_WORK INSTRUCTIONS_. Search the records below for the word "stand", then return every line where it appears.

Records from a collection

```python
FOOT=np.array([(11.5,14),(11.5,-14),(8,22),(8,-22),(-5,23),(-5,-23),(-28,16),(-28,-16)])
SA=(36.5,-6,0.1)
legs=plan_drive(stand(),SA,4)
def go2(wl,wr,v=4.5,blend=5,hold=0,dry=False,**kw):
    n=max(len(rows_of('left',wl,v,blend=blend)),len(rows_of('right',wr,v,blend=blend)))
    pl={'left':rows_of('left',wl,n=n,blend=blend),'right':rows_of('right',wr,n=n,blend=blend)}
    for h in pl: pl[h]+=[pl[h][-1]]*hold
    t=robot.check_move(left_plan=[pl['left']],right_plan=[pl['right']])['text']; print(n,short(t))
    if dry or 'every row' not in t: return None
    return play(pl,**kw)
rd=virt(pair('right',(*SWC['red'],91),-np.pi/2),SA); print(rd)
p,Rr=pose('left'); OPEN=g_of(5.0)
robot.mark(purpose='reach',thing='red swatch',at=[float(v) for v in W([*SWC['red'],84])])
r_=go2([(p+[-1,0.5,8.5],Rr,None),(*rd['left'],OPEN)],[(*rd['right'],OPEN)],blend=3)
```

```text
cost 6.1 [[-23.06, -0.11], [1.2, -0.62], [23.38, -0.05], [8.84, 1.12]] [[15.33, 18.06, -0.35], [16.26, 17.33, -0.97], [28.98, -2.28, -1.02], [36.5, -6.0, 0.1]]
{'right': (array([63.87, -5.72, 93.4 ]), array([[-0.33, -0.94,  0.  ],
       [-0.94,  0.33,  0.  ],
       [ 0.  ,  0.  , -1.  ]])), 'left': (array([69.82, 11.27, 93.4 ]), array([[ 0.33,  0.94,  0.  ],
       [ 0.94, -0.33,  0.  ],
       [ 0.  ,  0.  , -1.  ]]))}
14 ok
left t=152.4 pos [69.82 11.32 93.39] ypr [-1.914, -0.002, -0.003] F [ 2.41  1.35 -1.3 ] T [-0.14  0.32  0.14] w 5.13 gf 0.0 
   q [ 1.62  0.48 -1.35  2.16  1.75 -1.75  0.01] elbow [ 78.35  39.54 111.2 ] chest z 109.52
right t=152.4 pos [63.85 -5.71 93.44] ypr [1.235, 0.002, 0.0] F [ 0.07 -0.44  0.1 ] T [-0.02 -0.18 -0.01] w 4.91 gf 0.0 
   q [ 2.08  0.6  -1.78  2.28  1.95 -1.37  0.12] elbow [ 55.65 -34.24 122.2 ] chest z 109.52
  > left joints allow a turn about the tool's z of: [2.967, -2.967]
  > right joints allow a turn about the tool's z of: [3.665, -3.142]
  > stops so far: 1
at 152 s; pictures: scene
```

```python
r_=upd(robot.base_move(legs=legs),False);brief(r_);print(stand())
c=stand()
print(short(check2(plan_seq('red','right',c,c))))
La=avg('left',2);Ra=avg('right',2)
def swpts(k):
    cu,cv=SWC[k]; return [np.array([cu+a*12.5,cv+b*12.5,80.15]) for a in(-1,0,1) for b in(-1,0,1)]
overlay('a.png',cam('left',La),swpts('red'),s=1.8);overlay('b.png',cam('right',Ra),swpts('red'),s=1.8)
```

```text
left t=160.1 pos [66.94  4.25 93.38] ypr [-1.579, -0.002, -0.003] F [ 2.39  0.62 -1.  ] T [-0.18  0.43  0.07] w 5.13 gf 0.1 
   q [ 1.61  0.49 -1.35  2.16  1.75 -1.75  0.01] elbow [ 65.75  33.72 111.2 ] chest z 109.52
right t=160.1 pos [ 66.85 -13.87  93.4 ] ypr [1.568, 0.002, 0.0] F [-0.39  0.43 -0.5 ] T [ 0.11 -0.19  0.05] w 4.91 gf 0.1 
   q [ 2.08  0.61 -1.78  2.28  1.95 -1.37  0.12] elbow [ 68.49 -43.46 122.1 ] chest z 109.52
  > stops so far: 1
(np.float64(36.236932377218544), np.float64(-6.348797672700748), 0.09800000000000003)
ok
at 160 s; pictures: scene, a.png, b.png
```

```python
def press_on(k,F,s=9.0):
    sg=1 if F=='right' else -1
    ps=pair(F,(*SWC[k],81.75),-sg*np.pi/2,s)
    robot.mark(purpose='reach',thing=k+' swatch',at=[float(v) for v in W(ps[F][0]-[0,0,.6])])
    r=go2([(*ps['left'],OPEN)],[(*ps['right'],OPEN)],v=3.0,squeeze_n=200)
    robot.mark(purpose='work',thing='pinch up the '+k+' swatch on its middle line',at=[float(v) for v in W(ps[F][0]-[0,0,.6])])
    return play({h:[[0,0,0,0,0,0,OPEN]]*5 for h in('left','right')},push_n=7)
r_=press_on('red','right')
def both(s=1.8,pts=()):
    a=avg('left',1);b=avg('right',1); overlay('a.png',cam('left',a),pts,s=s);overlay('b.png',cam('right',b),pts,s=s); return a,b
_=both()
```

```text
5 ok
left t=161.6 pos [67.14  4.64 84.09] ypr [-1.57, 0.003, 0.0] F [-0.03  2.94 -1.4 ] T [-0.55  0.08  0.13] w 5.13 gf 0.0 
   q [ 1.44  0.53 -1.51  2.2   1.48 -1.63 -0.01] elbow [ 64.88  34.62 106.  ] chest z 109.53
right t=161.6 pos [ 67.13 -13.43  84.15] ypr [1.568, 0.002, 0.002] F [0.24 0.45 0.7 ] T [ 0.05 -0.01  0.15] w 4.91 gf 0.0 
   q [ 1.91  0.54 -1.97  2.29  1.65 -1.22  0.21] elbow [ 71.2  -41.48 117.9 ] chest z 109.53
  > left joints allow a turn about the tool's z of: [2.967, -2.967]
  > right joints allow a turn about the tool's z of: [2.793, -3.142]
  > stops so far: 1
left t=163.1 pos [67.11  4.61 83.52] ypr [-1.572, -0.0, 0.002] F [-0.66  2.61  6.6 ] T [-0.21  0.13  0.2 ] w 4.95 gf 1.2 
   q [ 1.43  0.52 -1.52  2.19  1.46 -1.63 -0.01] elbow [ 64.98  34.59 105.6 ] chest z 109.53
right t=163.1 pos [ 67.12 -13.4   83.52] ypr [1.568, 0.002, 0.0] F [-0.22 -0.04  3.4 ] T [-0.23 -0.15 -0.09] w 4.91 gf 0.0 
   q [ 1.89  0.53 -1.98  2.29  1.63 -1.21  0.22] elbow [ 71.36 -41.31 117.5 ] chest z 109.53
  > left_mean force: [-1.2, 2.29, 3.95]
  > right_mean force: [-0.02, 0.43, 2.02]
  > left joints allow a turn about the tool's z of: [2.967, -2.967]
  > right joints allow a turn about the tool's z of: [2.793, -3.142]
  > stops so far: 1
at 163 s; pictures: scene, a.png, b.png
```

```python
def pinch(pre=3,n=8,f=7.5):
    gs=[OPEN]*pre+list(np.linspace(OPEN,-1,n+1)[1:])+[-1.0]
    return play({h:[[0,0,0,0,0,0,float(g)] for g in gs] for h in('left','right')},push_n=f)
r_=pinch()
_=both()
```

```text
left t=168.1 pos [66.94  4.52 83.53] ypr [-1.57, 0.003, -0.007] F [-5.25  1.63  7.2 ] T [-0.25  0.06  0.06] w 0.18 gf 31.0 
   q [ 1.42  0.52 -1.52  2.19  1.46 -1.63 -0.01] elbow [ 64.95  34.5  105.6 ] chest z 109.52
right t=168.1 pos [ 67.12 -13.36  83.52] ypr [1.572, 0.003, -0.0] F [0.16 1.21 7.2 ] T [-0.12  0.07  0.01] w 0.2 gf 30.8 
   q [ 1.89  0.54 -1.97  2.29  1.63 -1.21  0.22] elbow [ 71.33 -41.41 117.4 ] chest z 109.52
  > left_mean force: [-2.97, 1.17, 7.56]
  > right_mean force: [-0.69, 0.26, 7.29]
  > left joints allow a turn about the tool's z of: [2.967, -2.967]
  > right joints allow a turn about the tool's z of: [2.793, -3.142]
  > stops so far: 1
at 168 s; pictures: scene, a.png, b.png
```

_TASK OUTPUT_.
legs=plan_drive(stand(),SA,4)
r_=upd(robot.base_move(legs=legs),False);brief(r_);print(stand())
c=stand()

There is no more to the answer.